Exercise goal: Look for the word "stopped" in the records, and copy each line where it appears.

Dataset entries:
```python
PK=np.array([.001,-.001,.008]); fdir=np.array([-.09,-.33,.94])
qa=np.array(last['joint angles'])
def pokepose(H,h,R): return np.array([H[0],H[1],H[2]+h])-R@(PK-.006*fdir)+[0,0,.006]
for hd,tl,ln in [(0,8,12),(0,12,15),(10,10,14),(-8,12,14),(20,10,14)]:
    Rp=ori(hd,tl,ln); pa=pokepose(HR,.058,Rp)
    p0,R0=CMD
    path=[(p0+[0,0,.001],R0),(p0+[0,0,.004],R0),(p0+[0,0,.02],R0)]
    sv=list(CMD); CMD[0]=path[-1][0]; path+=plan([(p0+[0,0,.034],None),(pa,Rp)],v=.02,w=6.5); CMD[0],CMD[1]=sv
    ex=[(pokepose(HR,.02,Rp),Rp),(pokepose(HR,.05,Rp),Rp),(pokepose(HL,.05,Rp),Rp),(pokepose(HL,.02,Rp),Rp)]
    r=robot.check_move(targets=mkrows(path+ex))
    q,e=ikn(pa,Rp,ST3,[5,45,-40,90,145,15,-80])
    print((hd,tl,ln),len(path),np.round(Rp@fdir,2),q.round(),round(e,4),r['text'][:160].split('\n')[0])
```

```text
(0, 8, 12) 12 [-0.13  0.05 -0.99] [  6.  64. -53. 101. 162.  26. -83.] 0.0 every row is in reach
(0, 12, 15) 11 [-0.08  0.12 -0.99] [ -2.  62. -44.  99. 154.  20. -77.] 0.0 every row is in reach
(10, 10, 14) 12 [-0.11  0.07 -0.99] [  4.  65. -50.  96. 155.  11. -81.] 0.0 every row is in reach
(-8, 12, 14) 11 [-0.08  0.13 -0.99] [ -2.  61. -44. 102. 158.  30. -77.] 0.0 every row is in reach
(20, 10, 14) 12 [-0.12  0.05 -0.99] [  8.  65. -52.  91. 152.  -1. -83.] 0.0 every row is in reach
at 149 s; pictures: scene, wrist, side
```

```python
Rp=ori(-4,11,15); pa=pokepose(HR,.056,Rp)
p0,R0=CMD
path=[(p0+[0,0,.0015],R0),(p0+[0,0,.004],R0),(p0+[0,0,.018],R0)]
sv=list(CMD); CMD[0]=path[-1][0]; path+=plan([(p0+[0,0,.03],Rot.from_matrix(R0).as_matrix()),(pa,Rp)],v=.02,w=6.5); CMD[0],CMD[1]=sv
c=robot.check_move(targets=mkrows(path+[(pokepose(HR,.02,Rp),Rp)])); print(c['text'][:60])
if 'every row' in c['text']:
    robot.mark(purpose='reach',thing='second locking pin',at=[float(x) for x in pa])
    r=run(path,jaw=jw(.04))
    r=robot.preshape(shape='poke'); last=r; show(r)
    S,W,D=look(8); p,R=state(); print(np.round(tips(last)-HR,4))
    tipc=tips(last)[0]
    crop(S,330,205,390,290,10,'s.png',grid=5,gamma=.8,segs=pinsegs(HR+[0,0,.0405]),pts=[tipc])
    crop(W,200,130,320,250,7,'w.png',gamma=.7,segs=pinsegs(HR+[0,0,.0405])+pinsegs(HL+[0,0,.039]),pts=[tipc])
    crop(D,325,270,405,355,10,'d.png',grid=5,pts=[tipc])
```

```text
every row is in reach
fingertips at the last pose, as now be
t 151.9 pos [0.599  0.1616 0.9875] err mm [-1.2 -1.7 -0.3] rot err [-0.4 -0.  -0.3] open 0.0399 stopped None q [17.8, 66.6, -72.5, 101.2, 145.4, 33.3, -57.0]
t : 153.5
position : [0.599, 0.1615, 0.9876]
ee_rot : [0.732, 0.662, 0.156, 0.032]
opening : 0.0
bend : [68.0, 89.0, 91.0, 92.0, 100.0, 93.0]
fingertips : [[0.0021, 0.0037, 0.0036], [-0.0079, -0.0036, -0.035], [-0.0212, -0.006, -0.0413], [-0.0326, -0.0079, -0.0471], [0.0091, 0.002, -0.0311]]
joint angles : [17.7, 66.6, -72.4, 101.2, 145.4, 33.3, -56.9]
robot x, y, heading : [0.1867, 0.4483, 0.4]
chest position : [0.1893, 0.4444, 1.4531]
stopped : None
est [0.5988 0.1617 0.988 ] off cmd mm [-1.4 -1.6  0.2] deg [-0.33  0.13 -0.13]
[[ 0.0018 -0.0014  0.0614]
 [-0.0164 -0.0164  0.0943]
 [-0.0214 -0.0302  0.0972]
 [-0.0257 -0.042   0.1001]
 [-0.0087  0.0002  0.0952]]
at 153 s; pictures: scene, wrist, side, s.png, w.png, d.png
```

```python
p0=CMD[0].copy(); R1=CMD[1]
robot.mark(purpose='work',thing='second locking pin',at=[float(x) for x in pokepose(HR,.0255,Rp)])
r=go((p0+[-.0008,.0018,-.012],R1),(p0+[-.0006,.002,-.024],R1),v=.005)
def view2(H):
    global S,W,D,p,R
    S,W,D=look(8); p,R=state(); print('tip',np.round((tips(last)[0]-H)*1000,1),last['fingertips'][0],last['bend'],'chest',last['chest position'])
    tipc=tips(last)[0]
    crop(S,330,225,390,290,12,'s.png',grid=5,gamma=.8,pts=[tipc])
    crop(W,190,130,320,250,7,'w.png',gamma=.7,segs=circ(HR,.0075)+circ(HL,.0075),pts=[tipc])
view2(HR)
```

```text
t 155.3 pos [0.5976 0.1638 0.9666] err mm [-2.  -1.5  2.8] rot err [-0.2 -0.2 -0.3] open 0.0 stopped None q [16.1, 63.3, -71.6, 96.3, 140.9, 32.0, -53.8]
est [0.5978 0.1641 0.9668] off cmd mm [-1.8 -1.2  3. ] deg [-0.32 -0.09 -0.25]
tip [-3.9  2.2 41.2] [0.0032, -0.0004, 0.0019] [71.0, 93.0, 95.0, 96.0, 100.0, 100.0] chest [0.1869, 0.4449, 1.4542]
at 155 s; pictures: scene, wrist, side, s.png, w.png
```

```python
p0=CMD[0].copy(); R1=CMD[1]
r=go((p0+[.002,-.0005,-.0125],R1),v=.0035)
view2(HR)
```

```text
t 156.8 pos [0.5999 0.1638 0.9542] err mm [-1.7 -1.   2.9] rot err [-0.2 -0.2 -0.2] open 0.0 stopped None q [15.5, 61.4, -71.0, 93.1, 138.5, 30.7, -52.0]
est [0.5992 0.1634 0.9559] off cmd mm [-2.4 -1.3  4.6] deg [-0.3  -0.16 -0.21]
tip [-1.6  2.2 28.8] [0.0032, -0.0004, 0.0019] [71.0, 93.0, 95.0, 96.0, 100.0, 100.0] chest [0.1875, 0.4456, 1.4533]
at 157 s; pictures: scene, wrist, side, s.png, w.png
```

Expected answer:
t 151.9 pos [0.599  0.1616 0.9875] err mm [-1.2 -1.7 -0.3] rot err [-0.4 -0.  -0.3] open 0.0399 stopped None q [17.8, 66.6, -72.5, 101.2, 145.4, 33.3, -57.0]
stopped : None
t 155.3 pos [0.5976 0.1638 0.9666] err mm [-2.  -1.5  2.8] rot err [-0.2 -0.2 -0.3] open 0.0 stopped None q [16.1, 63.3, -71.6, 96.3, 140.9, 32.0, -53.8]
t 156.8 pos [0.5999 0.1638 0.9542] err mm [-1.7 -1.   2.9] rot err [-0.2 -0.2 -0.2] open 0.0 stopped None q [15.5, 61.4, -71.0, 93.1, 138.5, 30.7, -52.0]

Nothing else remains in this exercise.